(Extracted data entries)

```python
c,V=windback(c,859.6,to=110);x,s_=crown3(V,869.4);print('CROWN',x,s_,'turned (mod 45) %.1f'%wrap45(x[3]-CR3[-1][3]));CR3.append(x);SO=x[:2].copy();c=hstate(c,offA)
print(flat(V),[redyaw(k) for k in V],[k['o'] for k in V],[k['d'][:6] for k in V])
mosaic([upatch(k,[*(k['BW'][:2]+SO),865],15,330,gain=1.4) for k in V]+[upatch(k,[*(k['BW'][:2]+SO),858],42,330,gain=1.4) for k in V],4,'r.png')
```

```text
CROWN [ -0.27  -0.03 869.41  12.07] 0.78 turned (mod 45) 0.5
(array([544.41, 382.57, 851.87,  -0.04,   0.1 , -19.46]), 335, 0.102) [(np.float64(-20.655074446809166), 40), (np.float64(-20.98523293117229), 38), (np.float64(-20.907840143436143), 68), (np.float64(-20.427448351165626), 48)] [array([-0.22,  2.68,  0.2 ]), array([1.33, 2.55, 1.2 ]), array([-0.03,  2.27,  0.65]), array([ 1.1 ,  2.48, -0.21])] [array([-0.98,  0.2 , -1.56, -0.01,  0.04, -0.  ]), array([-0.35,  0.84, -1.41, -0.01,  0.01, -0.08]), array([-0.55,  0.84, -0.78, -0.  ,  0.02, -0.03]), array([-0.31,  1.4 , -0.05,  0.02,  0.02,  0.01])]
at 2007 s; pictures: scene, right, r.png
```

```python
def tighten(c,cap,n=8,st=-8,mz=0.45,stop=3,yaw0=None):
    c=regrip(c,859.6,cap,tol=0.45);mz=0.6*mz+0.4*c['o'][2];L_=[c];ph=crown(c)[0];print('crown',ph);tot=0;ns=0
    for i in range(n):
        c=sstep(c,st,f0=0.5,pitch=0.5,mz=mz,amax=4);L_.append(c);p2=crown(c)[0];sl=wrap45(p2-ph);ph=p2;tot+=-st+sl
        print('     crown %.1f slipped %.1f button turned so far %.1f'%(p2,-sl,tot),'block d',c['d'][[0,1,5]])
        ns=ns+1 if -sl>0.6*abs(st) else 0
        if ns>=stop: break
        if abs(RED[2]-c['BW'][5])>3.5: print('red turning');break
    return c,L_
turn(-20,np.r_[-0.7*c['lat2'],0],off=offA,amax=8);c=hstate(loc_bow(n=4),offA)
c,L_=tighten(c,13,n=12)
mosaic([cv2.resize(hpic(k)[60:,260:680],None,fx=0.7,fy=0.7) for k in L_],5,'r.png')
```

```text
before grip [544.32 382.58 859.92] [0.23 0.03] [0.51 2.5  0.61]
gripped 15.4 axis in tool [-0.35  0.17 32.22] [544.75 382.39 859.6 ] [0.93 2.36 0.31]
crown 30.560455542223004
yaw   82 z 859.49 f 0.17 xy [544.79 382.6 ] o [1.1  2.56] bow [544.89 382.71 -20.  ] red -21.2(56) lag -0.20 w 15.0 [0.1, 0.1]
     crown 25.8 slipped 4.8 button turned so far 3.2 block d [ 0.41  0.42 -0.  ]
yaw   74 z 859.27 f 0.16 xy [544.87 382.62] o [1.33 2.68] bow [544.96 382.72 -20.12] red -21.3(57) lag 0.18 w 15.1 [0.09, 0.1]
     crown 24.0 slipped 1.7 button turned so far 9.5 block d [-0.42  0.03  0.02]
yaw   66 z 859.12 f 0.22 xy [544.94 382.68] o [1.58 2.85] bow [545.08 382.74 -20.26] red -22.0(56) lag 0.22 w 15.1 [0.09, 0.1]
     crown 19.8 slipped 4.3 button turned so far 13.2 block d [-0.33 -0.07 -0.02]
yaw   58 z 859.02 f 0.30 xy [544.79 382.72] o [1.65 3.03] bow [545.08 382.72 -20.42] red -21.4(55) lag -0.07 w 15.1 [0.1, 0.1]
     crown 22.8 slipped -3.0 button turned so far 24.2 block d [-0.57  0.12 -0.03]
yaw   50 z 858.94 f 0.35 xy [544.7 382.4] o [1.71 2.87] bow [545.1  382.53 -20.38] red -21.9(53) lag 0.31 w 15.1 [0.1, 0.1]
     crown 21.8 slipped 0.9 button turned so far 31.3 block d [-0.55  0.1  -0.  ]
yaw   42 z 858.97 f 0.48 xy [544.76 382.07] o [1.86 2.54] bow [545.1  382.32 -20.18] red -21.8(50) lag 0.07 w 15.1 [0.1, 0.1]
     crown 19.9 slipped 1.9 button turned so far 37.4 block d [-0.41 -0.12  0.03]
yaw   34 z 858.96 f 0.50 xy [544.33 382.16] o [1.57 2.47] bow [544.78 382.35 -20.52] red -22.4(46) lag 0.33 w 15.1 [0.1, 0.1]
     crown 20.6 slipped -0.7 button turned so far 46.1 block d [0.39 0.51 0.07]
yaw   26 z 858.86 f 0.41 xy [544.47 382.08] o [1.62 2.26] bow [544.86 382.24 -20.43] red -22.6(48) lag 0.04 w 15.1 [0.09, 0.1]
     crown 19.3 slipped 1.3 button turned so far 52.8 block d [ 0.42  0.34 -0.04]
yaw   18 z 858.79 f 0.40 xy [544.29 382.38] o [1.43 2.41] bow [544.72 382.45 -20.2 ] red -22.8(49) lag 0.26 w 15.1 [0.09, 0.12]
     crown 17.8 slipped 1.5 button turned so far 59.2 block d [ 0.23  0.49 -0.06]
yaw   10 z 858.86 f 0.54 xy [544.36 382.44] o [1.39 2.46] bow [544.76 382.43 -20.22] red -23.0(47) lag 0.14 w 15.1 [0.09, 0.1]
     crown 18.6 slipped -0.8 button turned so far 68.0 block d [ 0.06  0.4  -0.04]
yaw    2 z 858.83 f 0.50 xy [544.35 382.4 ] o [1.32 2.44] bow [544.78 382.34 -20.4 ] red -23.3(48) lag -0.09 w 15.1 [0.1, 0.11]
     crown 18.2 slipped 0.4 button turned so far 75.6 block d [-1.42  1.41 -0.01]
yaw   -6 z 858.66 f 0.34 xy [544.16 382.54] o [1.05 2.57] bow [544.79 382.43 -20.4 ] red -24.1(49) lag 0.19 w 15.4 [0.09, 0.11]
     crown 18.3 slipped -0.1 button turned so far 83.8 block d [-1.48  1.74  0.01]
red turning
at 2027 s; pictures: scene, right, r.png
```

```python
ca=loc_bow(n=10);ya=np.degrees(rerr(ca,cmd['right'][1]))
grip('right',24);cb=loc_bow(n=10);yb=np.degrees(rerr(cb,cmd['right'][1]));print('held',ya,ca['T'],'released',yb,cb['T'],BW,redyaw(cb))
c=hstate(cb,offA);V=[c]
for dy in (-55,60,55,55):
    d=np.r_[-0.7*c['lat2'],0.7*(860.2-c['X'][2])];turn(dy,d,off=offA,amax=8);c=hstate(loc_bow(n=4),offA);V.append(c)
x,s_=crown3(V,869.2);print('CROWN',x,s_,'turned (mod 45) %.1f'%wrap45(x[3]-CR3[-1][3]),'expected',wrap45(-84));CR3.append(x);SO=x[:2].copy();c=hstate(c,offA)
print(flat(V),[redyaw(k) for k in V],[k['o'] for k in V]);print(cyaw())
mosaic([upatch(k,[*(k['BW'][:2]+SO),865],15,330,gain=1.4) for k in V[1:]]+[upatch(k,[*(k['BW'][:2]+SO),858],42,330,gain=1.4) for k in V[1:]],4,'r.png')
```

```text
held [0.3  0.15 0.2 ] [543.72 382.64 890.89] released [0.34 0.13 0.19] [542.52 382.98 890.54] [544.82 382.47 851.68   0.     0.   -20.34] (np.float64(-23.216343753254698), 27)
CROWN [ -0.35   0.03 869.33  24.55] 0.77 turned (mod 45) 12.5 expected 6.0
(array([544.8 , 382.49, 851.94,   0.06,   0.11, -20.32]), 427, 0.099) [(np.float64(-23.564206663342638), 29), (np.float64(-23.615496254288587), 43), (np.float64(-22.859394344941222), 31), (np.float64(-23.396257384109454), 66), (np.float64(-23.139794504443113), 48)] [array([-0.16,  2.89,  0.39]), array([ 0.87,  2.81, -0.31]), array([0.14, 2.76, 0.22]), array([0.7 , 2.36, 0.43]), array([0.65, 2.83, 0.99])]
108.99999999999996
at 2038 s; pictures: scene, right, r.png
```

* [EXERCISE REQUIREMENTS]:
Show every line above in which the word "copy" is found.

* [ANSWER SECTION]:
c,V=windback(c,859.6,to=110);x,s_=crown3(V,869.4);print('CROWN',x,s_,'turned (mod 45) %.1f'%wrap45(x[3]-CR3[-1][3]));CR3.append(x);SO=x[:2].copy();c=hstate(c,offA)
x,s_=crown3(V,869.2);print('CROWN',x,s_,'turned (mod 45) %.1f'%wrap45(x[3]-CR3[-1][3]),'expected',wrap45(-84));CR3.append(x);SO=x[:2].copy();c=hstate(c,offA)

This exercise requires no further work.